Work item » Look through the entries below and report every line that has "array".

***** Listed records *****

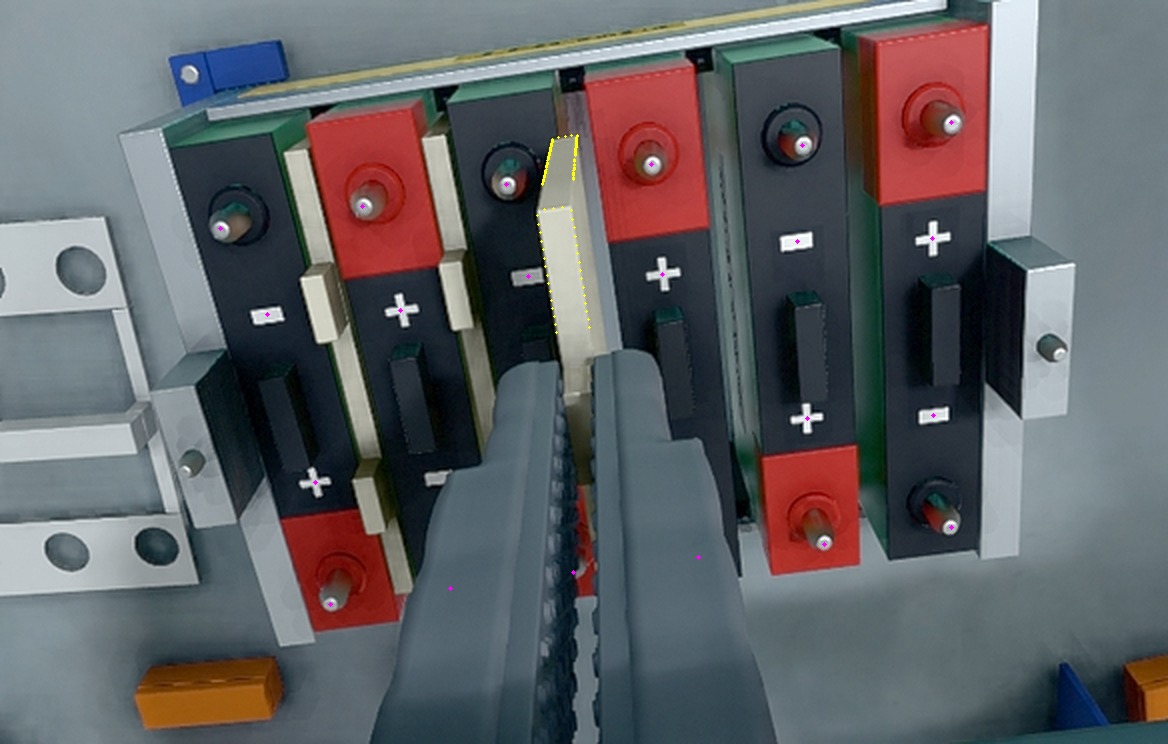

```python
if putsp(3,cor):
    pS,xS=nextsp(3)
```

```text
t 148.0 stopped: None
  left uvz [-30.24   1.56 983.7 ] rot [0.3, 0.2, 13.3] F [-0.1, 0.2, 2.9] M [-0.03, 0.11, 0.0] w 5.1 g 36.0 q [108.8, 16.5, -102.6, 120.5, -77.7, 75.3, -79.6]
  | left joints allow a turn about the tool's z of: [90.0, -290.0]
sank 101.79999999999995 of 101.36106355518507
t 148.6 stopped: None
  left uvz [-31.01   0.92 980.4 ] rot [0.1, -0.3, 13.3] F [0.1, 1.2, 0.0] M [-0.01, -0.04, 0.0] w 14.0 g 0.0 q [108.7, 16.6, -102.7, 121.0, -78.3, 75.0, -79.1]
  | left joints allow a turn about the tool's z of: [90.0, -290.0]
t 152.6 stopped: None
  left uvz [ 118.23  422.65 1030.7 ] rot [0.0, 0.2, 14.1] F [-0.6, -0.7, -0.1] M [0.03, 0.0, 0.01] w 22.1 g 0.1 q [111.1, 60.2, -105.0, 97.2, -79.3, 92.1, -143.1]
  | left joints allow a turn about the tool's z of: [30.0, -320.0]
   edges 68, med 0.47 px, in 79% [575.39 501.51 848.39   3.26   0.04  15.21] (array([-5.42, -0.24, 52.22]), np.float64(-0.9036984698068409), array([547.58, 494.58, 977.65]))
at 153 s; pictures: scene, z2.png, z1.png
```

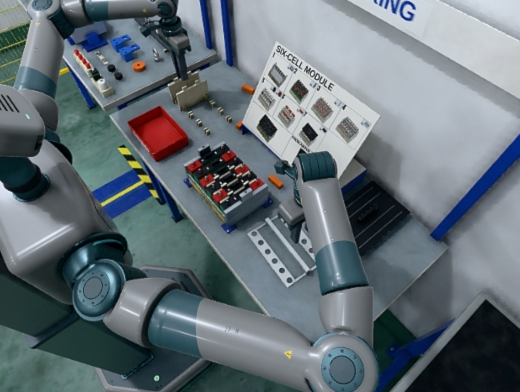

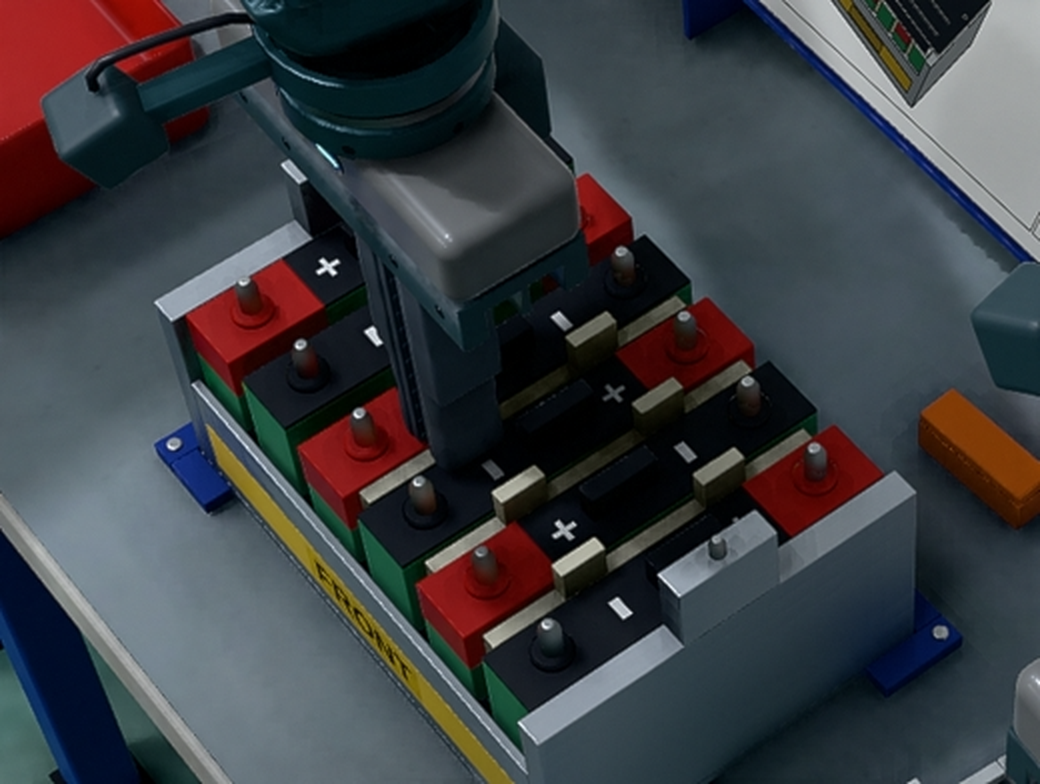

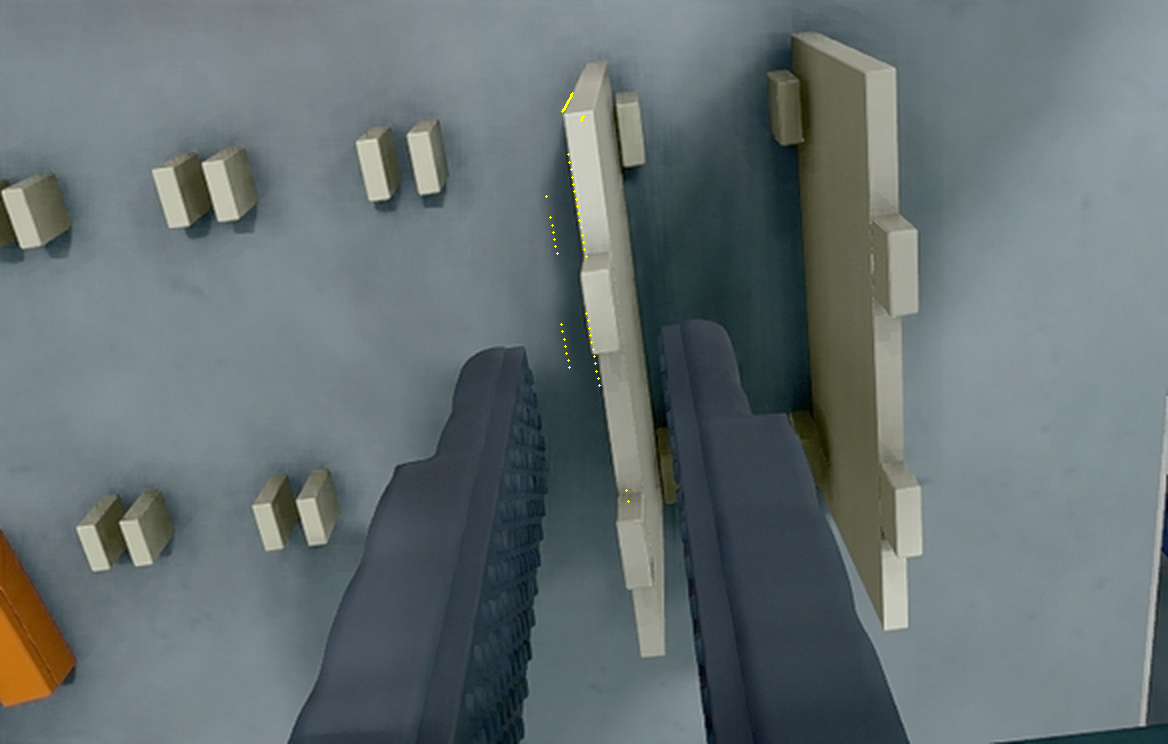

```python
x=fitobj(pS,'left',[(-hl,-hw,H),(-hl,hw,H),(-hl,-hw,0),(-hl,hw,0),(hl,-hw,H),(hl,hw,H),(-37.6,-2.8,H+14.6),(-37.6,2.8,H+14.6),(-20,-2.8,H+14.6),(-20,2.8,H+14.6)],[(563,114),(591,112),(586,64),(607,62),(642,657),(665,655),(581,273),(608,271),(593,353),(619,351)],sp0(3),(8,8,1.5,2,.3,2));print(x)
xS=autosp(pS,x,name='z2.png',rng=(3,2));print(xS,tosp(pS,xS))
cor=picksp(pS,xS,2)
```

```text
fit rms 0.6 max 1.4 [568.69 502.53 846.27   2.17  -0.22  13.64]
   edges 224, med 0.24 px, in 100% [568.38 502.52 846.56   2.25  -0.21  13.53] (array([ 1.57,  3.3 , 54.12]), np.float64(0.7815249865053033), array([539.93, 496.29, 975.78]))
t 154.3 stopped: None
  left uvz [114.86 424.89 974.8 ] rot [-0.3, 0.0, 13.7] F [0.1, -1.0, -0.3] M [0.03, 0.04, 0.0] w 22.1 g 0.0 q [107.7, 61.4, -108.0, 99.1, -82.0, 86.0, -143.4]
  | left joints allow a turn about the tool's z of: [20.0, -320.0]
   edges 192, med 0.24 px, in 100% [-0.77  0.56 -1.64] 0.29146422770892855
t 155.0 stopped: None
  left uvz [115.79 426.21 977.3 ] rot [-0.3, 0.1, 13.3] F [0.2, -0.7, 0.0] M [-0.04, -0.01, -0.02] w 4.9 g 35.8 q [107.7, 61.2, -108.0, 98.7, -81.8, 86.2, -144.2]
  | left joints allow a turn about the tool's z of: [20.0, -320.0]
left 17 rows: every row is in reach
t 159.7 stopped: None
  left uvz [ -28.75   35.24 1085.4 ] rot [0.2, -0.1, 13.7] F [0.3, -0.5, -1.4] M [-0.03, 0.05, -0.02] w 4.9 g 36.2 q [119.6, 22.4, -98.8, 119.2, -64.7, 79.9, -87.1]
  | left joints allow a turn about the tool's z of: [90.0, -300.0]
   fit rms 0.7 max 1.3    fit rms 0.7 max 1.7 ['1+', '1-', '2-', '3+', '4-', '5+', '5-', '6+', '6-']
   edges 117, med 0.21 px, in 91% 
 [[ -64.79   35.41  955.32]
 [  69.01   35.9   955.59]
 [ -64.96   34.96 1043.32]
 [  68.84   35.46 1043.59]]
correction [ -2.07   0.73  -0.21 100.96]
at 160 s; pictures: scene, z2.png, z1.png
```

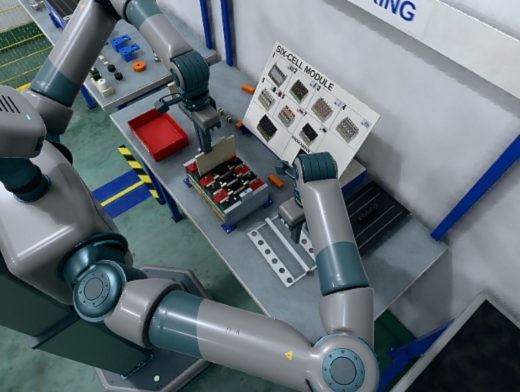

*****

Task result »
   edges 68, med 0.47 px, in 79% [575.39 501.51 848.39   3.26   0.04  15.21] (array([-5.42, -0.24, 52.22]), np.float64(-0.9036984698068409), array([547.58, 494.58, 977.65]))
   edges 224, med 0.24 px, in 100% [568.38 502.52 846.56   2.25  -0.21  13.53] (array([ 1.57,  3.3 , 54.12]), np.float64(0.7815249865053033), array([539.93, 496.29, 975.78]))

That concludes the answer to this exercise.